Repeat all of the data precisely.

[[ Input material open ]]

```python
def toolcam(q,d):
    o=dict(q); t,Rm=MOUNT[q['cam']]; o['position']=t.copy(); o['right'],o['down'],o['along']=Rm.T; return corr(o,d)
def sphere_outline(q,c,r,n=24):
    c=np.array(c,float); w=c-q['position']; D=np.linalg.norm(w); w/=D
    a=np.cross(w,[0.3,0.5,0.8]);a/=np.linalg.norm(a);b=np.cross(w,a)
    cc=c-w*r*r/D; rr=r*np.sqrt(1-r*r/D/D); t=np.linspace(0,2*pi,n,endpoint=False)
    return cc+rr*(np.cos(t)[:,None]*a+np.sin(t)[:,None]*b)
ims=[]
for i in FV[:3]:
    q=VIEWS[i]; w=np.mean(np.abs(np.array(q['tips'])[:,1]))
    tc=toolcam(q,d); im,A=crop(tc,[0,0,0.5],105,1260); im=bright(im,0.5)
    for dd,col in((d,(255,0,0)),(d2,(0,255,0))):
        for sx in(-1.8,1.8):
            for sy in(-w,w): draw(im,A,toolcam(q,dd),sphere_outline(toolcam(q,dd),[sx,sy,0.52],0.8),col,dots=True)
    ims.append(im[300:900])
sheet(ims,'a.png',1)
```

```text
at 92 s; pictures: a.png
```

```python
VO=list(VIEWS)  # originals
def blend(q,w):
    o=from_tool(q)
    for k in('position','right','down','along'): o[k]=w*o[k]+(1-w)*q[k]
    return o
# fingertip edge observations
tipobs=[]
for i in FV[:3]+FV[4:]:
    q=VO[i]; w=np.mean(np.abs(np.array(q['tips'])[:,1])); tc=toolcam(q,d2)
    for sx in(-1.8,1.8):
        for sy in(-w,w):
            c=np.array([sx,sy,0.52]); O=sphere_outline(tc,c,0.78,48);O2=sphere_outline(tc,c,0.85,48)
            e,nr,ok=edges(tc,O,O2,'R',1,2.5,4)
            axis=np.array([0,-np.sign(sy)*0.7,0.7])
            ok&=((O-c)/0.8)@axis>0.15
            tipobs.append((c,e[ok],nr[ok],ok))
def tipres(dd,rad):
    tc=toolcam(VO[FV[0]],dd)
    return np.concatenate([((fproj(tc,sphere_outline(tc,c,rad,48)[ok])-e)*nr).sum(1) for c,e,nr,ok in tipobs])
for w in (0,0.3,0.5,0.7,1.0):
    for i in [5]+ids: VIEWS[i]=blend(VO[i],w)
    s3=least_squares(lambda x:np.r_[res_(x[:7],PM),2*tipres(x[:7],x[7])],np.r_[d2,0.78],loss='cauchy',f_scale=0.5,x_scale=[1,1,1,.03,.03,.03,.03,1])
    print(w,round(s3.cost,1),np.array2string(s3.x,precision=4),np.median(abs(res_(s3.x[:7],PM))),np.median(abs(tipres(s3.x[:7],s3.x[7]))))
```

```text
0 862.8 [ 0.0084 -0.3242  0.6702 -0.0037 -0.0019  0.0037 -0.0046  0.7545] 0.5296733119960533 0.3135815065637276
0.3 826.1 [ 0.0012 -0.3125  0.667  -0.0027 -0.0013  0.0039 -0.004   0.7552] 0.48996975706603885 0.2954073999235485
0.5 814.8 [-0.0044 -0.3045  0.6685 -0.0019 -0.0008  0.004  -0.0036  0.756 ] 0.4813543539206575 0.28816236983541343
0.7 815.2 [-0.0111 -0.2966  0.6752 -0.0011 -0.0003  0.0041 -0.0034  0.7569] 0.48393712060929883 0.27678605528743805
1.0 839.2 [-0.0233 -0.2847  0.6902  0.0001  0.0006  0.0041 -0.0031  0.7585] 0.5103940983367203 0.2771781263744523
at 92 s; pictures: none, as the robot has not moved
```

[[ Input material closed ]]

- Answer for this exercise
```python
def toolcam(q,d):
    o=dict(q); t,Rm=MOUNT[q['cam']]; o['position']=t.copy(); o['right'],o['down'],o['along']=Rm.T; return corr(o,d)
def sphere_outline(q,c,r,n=24):
    c=np.array(c,float); w=c-q['position']; D=np.linalg.norm(w); w/=D
    a=np.cross(w,[0.3,0.5,0.8]);a/=np.linalg.norm(a);b=np.cross(w,a)
    cc=c-w*r*r/D; rr=r*np.sqrt(1-r*r/D/D); t=np.linspace(0,2*pi,n,endpoint=False)
    return cc+rr*(np.cos(t)[:,None]*a+np.sin(t)[:,None]*b)
ims=[]
for i in FV[:3]:
    q=VIEWS[i]; w=np.mean(np.abs(np.array(q['tips'])[:,1]))
    tc=toolcam(q,d); im,A=crop(tc,[0,0,0.5],105,1260); im=bright(im,0.5)
    for dd,col in((d,(255,0,0)),(d2,(0,255,0))):
        for sx in(-1.8,1.8):
            for sy in(-w,w): draw(im,A,toolcam(q,dd),sphere_outline(toolcam(q,dd),[sx,sy,0.52],0.8),col,dots=True)
    ims.append(im[300:900])
sheet(ims,'a.png',1)
```

```text
at 92 s; pictures: a.png
```

```python
VO=list(VIEWS)  # originals
def blend(q,w):
    o=from_tool(q)
    for k in('position','right','down','along'): o[k]=w*o[k]+(1-w)*q[k]
    return o
# fingertip edge observations
tipobs=[]
for i in FV[:3]+FV[4:]:
    q=VO[i]; w=np.mean(np.abs(np.array(q['tips'])[:,1])); tc=toolcam(q,d2)
    for sx in(-1.8,1.8):
        for sy in(-w,w):
            c=np.array([sx,sy,0.52]); O=sphere_outline(tc,c,0.78,48);O2=sphere_outline(tc,c,0.85,48)
            e,nr,ok=edges(tc,O,O2,'R',1,2.5,4)
            axis=np.array([0,-np.sign(sy)*0.7,0.7])
            ok&=((O-c)/0.8)@axis>0.15
            tipobs.append((c,e[ok],nr[ok],ok))
def tipres(dd,rad):
    tc=toolcam(VO[FV[0]],dd)
    return np.concatenate([((fproj(tc,sphere_outline(tc,c,rad,48)[ok])-e)*nr).sum(1) for c,e,nr,ok in tipobs])
for w in (0,0.3,0.5,0.7,1.0):
    for i in [5]+ids: VIEWS[i]=blend(VO[i],w)
    s3=least_squares(lambda x:np.r_[res_(x[:7],PM),2*tipres(x[:7],x[7])],np.r_[d2,0.78],loss='cauchy',f_scale=0.5,x_scale=[1,1,1,.03,.03,.03,.03,1])
    print(w,round(s3.cost,1),np.array2string(s3.x,precision=4),np.median(abs(res_(s3.x[:7],PM))),np.median(abs(tipres(s3.x[:7],s3.x[7]))))
```

```text
0 862.8 [ 0.0084 -0.3242  0.6702 -0.0037 -0.0019  0.0037 -0.0046  0.7545] 0.5296733119960533 0.3135815065637276
0.3 826.1 [ 0.0012 -0.3125  0.667  -0.0027 -0.0013  0.0039 -0.004   0.7552] 0.48996975706603885 0.2954073999235485
0.5 814.8 [-0.0044 -0.3045  0.6685 -0.0019 -0.0008  0.004  -0.0036  0.756 ] 0.4813543539206575 0.28816236983541343
0.7 815.2 [-0.0111 -0.2966  0.6752 -0.0011 -0.0003  0.0041 -0.0034  0.7569] 0.48393712060929883 0.27678605528743805
1.0 839.2 [-0.0233 -0.2847  0.6902  0.0001  0.0006  0.0041 -0.0031  0.7585] 0.5103940983367203 0.2771781263744523
at 92 s; pictures: none, as the robot has not moved
```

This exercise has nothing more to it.